Он промолчал. Возразить было нечего. 
Мы расстались друзьями.
____________________

На фото- экипаж станции Т222ПУ в расположении узла связи "Опера" 40 армии: прапорщик - техник станции (крайний слева) и трое солдат.  Фотографировались так, чтобы не было видно секретных станций и аппаратных узла связи, которые находятся за спиной фотографа. Попади такая фотография в руки какому-нибудь  слишком ретивому службисту, участникам фотосессии могли бы грозить большие неприятности.
____________________________
Примечания:
 *- "этой  книжной серии"  - «Военные мемуары»  - книжная  серия Военного издательства Министерства обороны СССР (Воениздат). Издавалась с 1959 по 1993 годы. Было издано более 342 книг. Включает документы, воспоминания, мемуары участников революции, гражданской и Великой отечественной войн.
* -  «транзитом через Кабул» - этот случай я описал в рассказе "8 декабря 1979-го.
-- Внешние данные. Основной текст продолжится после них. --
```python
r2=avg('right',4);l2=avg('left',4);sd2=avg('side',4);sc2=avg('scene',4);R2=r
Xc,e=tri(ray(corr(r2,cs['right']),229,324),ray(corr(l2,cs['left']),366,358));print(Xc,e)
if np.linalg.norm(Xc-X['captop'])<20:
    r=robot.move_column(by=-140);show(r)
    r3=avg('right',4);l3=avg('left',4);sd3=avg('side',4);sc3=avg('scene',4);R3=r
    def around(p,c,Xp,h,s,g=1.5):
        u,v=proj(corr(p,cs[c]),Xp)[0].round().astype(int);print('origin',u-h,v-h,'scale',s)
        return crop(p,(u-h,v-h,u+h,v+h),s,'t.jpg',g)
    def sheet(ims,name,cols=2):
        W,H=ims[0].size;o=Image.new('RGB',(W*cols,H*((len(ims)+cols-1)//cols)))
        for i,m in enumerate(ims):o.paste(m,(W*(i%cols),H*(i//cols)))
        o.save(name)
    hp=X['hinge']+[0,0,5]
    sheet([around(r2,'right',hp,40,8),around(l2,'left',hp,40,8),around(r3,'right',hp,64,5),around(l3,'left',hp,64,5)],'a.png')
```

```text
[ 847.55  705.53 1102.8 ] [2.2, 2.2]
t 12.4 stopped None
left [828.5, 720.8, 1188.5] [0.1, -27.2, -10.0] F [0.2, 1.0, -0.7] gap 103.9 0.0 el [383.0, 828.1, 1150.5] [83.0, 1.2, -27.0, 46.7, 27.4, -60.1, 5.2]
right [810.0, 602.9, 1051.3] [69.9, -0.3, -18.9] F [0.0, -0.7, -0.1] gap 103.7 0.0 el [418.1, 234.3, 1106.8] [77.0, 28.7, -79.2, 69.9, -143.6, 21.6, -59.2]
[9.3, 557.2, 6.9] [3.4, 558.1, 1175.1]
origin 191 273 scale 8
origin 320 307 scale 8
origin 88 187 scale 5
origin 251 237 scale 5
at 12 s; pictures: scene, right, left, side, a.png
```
Дорога в Афганистан».
* - "модуль"  - сборно-щитовой комплекс (одноэтажный барак) , предназначенный для размещения военнослужащих в полевых условиях
*- "всеармейское офицерское собрание" - 8 декабря 1989 года в Москве в Центральном театре Советской армии прошло первое Всеармейское офицерское собрание Советских вооруженных сил  под председательством министра обороны СССР Дмитрия Язова. На совещании обсуждались "вопросы политической ситуации в стране и положение дел в армии". Делегаты собрания избирались от всех воинских частей, организаций и учреждений всех видов вооруженных сил и родов войск Министерства обороны СССР. 
*   "прострелил солдату ногу"   -  согласно дисциплинарному уставу ВС СССР, начальник был обязан принять все меры для выполнения приказа подчиненным вплоть до применения оружия в боевой обстановке. Что означало фактически расстрел на месте без суда.  При этом командир (начальник) нёс ответственность, если не принимал мер против не выполнившего приказ подчинённого.